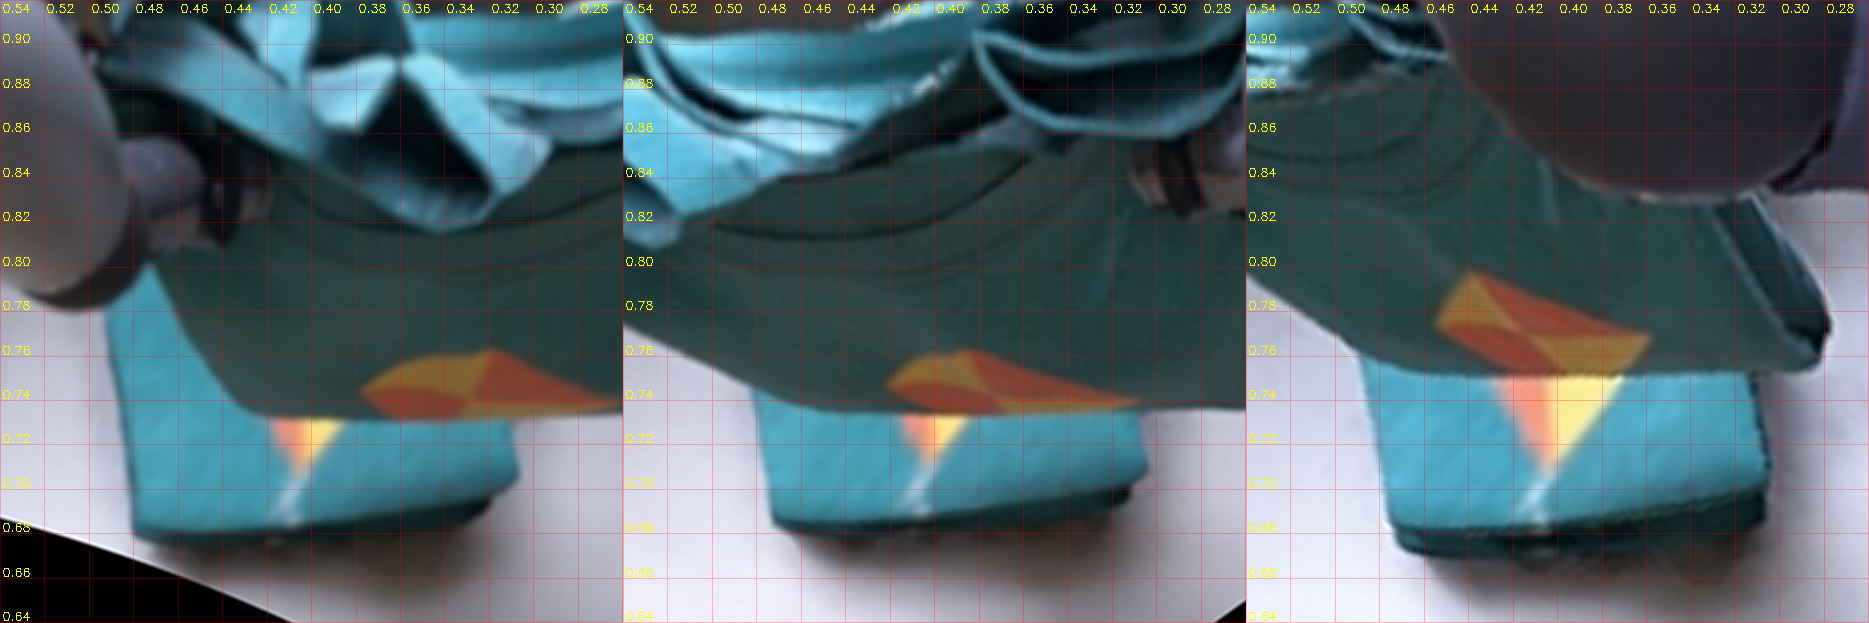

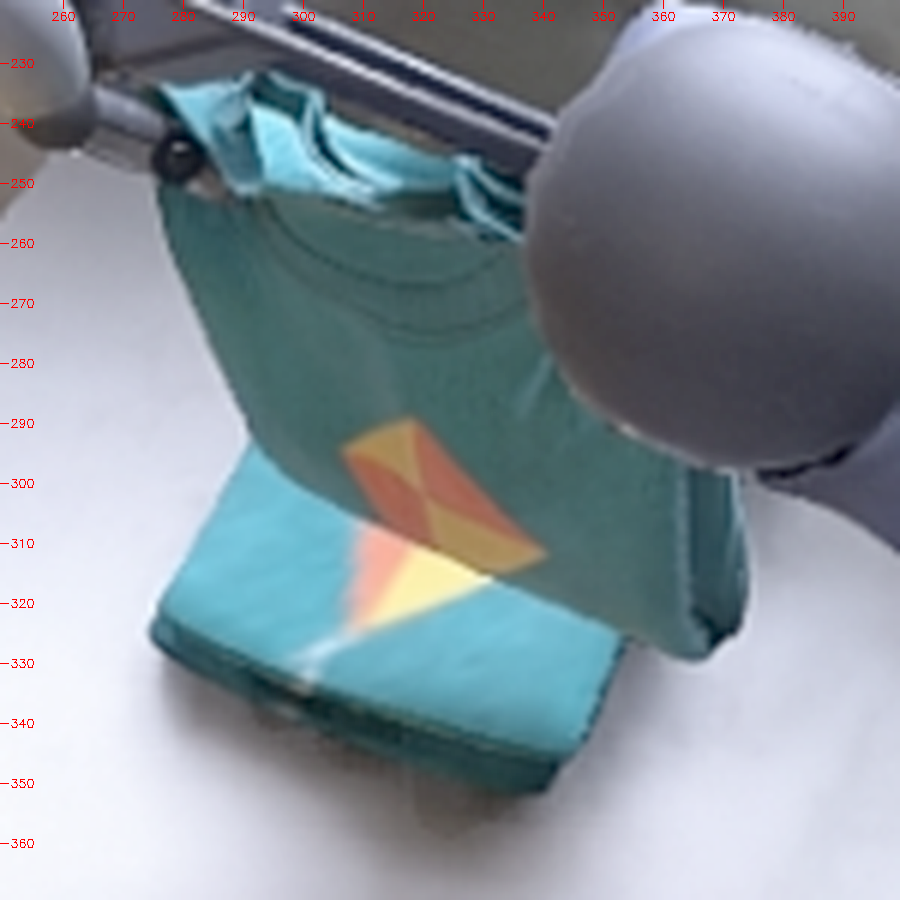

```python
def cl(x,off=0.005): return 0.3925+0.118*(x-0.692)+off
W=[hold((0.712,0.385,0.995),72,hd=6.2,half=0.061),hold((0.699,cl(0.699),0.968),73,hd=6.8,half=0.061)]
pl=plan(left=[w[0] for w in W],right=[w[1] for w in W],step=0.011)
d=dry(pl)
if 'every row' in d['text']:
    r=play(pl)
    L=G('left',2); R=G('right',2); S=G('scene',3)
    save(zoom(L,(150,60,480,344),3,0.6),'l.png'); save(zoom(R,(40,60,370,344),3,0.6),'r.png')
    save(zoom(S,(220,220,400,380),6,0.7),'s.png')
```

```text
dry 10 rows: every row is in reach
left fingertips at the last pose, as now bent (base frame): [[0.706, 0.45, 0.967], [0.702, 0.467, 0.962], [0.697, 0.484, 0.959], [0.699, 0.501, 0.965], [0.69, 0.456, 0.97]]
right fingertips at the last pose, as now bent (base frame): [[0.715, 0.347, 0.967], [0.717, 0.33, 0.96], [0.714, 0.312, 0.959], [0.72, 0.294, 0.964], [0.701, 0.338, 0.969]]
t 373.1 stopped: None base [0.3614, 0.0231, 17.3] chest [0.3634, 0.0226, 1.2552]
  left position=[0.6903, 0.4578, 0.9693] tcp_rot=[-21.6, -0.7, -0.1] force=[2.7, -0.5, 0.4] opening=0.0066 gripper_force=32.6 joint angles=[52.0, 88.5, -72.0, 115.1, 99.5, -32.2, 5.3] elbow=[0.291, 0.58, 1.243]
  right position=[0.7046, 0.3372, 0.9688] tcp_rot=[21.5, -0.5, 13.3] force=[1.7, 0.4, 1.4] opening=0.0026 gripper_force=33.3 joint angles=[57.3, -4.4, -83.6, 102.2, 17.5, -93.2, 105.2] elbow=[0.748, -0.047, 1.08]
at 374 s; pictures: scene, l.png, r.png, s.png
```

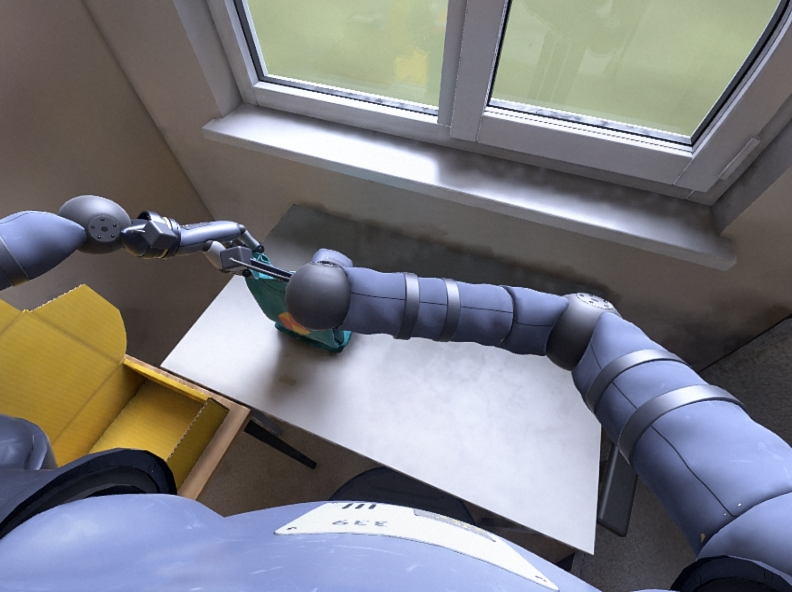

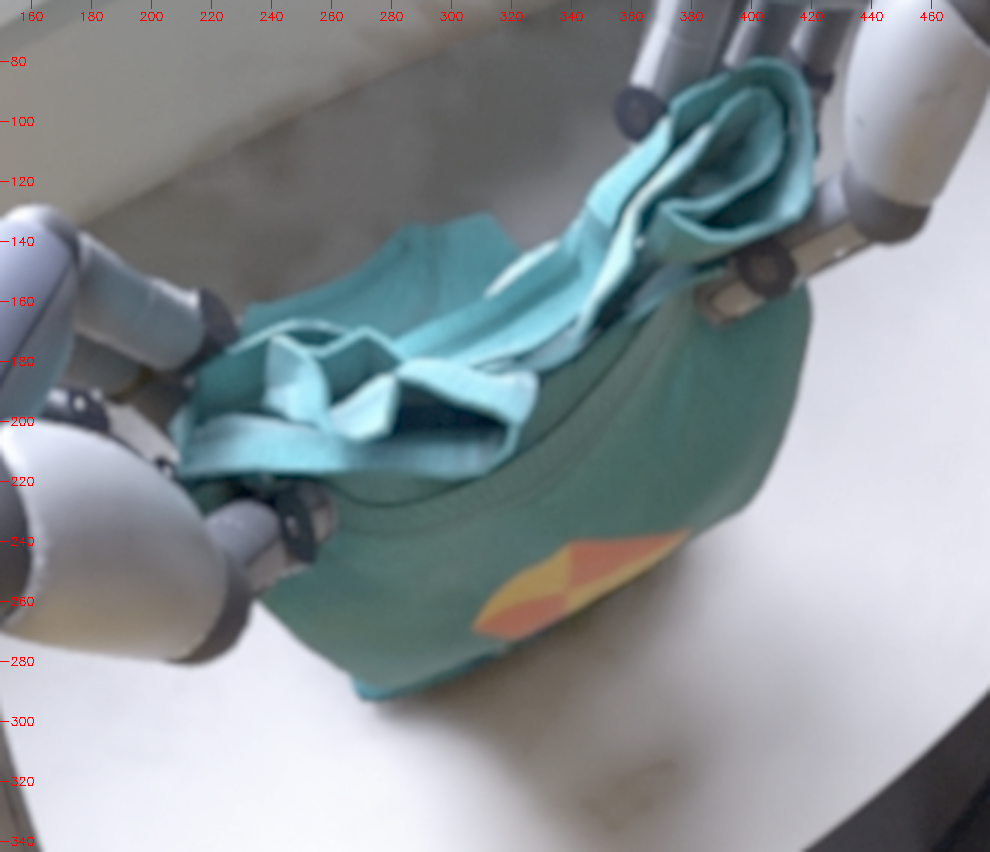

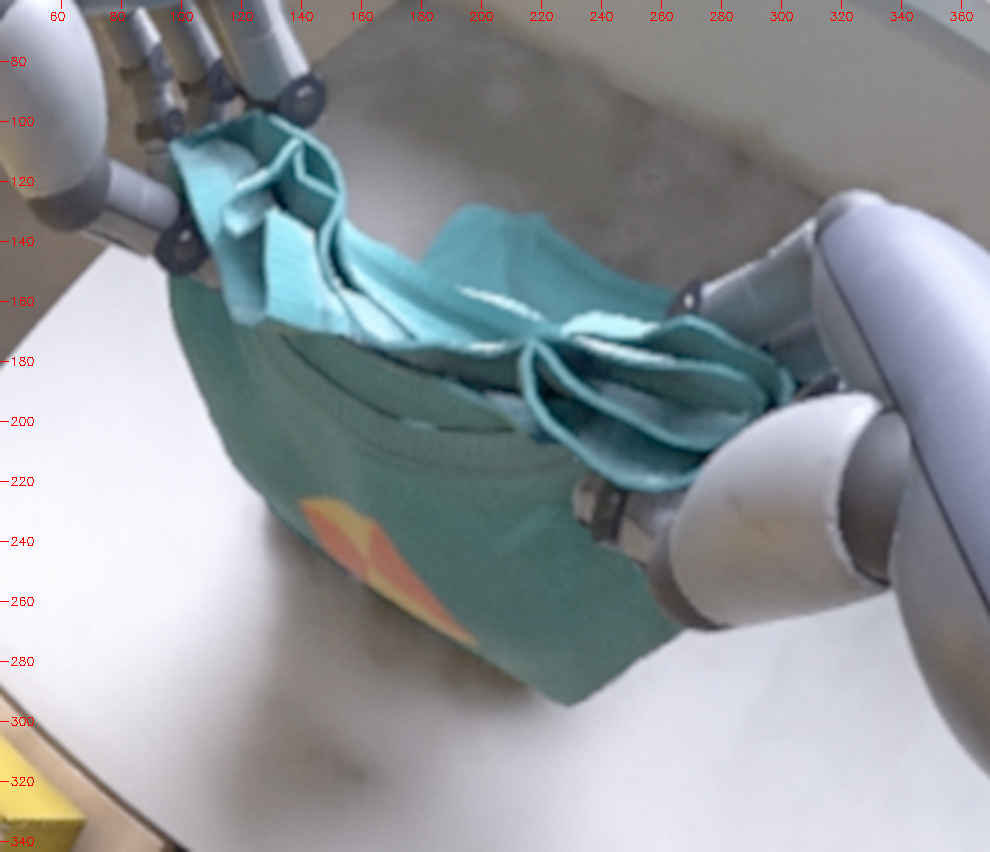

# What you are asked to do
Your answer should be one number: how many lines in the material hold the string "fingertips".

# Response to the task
2